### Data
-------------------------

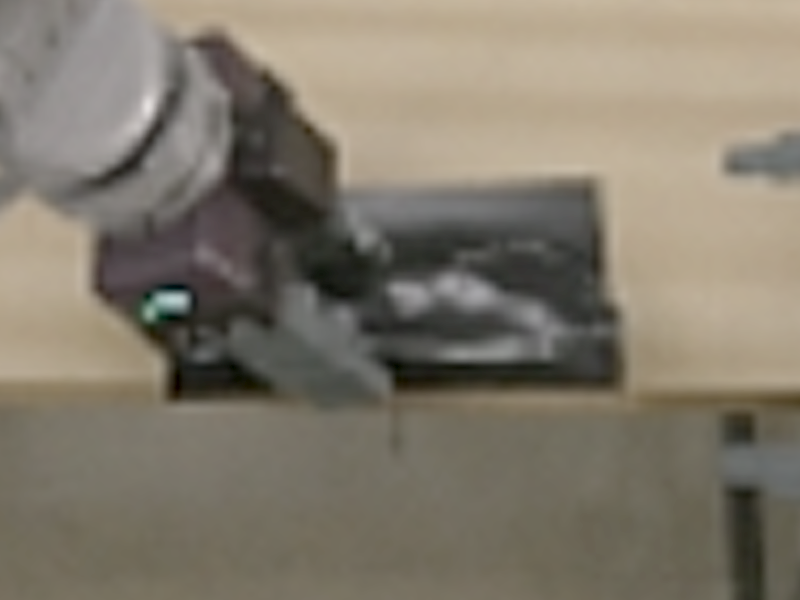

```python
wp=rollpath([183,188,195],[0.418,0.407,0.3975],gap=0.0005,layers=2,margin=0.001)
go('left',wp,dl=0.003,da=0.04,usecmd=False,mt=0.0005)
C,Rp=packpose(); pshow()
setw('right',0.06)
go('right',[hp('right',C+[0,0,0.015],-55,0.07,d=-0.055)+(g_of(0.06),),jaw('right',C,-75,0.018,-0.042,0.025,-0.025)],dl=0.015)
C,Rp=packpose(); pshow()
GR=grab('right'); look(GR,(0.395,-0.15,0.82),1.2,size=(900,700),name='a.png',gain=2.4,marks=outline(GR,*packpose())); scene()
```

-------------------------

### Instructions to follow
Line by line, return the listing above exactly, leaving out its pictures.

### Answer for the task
```python
wp=rollpath([183,188,195],[0.418,0.407,0.3975],gap=0.0005,layers=2,margin=0.001)
go('left',wp,dl=0.003,da=0.04,usecmd=False,mt=0.0005)
C,Rp=packpose(); pshow()
setw('right',0.06)
go('right',[hp('right',C+[0,0,0.015],-55,0.07,d=-0.055)+(g_of(0.06),),jaw('right',C,-75,0.018,-0.042,0.025,-0.025)],dl=0.015)
C,Rp=packpose(); pshow()
GR=grab('right'); look(GR,(0.395,-0.15,0.82),1.2,size=(900,700),name='a.png',gain=2.4,marks=outline(GR,*packpose())); scene()
```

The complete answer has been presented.